Tiba-tiba, Kaisar Yue Jian membuka matanya yang putih tanpa pupil. Ia mulai memuntahkan cairan hitam pekat yang membeku seketika saat menyentuh lantai. Ini adalah inti dari kutukan tersebut.
"Sekarang, Ignis! Bakar akarnya!"
Ignis meraung, melepaskan semburan api azure paling murni yang langsung menembus tubuh Kaisar, namun secara ajaib hanya membakar racun tanpa merusak daging. Cahaya biru yang menyilaukan meledak dari dalam ruangan, menembus celah pintu dan jendela istana, menyinari seluruh Kota Kristal seperti fajar di tengah malam.
[Ding! Kutukan Es Jiwa Berhasil Dihancurkan.]
[Memulai Tahap Reintegrasi: Memulihkan Vitalitas.]
Lu Chen mengambil napas pendek, tangannya gemetar. Energi di dalam tubuhnya hampir terkuras habis, namun ia melihat warna merah mulai kembali ke pipi Kaisar. Napas sang penguasa kini menjadi stabil dan dalam.
Saat itulah, pintu ruangan hancur berkeping-keping. Pangeran Zhao masuk dengan pedang terhunus, wajahnya penuh kegilaan. "Berhenti! Mati kau, pedagang gadungan!"
Lu Chen berdiri perlahan. Ia tidak menoleh, namun aura yang ia pancarkan membuat Pangeran Zhao terpaku di tempatnya, kakinya lemas hingga ia berlutut secara paksa.
"Kau terlambat, Pangeran," ucap Lu Chen dengan suara yang berat dan penuh kekuasaan.
Di ranjang, tangan Kaisar Yue Jian bergerak. Ia mencengkeram sprei, lalu perlahan duduk tegak. Matanya yang kini kembali biru jernih menatap ke arah saudaranya yang berkhianat.
"Zhao..." suara Kaisar terdengar serak namun penuh dengan kemarahan seorang penguasa sejati. "Kau pikir... aku tidak bisa mendengar pengkhianatanmu saat aku terbaring membeku?"
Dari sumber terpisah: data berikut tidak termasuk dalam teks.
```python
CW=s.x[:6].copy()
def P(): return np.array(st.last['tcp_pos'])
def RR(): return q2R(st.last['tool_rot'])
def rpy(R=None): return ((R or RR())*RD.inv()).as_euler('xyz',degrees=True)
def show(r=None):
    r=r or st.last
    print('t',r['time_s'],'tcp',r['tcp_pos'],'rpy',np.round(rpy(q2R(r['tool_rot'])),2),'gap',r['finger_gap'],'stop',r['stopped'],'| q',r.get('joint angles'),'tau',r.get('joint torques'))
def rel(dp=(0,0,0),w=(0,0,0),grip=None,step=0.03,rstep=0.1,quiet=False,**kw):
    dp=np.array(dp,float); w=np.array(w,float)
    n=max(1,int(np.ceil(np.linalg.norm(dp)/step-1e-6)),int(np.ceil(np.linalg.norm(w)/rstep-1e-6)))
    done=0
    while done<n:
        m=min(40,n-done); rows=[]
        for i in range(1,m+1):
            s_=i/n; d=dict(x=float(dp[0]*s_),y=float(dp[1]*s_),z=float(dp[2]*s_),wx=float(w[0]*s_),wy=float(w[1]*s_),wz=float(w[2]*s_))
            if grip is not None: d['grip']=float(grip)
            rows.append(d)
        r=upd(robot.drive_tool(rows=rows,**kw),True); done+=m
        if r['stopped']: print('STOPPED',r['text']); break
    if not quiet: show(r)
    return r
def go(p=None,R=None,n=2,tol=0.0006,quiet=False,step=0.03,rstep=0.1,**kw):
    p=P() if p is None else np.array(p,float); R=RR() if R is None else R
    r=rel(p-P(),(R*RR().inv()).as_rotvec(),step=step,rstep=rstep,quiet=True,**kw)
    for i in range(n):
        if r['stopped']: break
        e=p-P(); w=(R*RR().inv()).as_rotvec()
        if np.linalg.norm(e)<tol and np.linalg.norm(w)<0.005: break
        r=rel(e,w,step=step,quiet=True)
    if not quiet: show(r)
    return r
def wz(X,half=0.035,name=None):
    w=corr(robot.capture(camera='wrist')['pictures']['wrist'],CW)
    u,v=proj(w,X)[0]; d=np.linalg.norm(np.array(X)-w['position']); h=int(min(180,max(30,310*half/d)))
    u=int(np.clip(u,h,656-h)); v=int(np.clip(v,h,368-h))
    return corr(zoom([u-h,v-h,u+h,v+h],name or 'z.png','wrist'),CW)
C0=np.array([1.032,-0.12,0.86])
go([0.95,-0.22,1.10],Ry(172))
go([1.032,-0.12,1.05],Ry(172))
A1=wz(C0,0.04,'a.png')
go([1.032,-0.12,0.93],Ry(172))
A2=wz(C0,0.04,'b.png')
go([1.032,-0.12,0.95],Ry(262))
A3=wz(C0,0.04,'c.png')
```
Pangeran Zhao menjatuhkan pedangnya. Wajahnya menjadi pucat seperti kertas. Di belakangnya, Yue Bing masuk dengan pedang yang berlumuran darah musuh, menatap Lu Chen dengan rasa syukur yang tak terhingga.
Lu Chen menghela napas, menatap Ignis yang kini kembali mengecil. "Tugas kita di sini selesai. Sekarang, biarkan keluarga ini menyelesaikan urusan internal mereka."
[Misi 'Pembersihan Istana' Selesai Sempurna!]
[Hadiah Bonus: Loyalitas Mutlak Kekaisaran Utara.]
[Level Kultivasi Lu Chen: Tahap Inti Emas - Level 5.]
Lu Chen melangkah keluar melewati Pangeran Zhao yang masih gemetar. Ia tidak butuh terima kasih. Di pikirannya, hanya ada satu tujuan berikutnya: Makam Naga Kuno.